A expectativa é que o acesso ocorra por meio das instituições financeiras integrantes do Sistema Nacional de Crédito Rural (SNCR), responsáveis pela maior parte das operações de crédito agropecuário do país. O texto aprovado inclusive incorporou fontes do próprio SNCR para apoiar as renegociações.

Passo a passo esperado para o produtor

Quando a medida entrar em vigor, o caminho deverá seguir uma lógica semelhante às renegociações rurais anteriores:

  1. Identificar os contratos enquadráveis na nova legislação;
  2. Procurar a instituição financeira responsável pela operação;
  3. Apresentar documentação financeira e produtiva;
  4. Demonstrar o enquadramento nas condições previstas pela lei;
  5. Solicitar a repactuação da dívida;
  6. Formalizar o novo cronograma de pagamento.

Os detalhes operacionais dependerão da regulamentação posterior.

FPA vê medida como essencial para evitar uma crise maior

Durante a votação, parlamentares da Frente Parlamentar da Agropecuária defenderam que a proposta é necessária para impedir um agravamento da crise financeira no campo.

A senadora Tereza Cristina (PP-MS) afirmou que o setor atravessa um cenário extremamente desafiador.

“Estamos falando de um segmento que carrega o Brasil. A agricultura brasileira passa por um momento terrível”, declarou a parlamentar ao citar juros elevados, queda das commodities e dificuldades climáticas enfrentadas por diversas regiões produtoras.

Já o presidente da FPA, deputado Pedro Lupion (Republicanos-PR), destacou que o projeto cria uma solução concreta para o endividamento rural.

“Uma vitória extremamente importante da possibilidade de renegociar as dívidas dos produtores rurais. São 10 anos para pagar e mais três anos de carência”, afirmou.

O autor da proposta, deputado Alceu Moreira (MDB-RS), também comemorou o avanço da matéria.

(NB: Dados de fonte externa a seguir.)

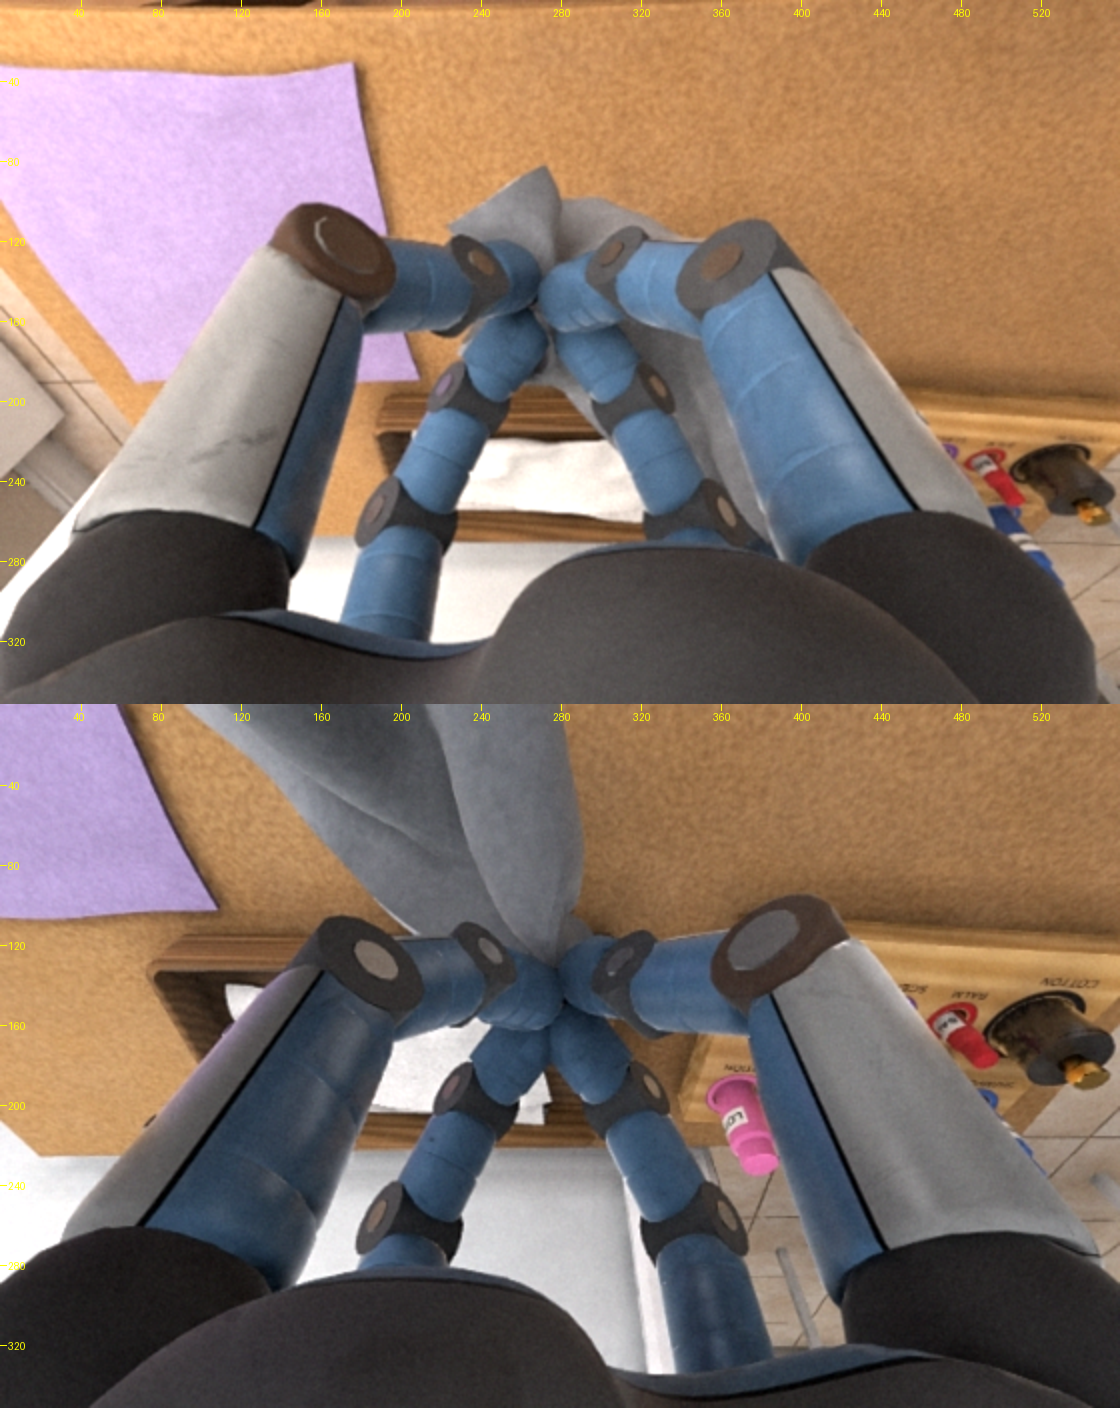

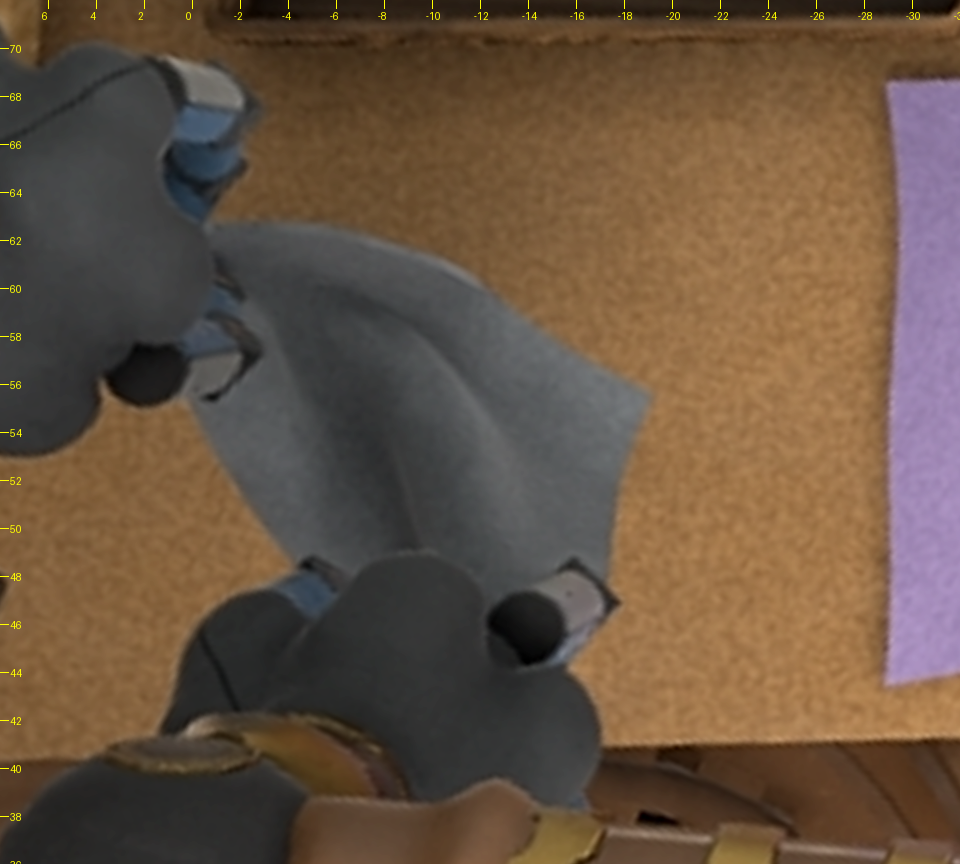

“Hoje celebramos um avanço histórico, mas a partir de amanhã seguiremos trabalhando com a mesma determinação para garantir que essa conquista se transforme em justiça, segurança e esperança para quem vive do campo e faz o Brasil produzir.”

O que acontece agora?

O próximo passo será a votação das alterações feitas pelo Senado na Câmara dos Deputados. Se aprovado, o texto seguirá para sanção presidencial e posterior regulamentação pelo governo federal.

Para o setor produtivo, a expectativa é que a medida ajude a restaurar a capacidade de investimento de milhares de produtores antes da safra 2026/27, reduzindo o risco de inadimplência, preservando a produção agropecuária e garantindo acesso ao crédito para os próximos ciclos produtivos.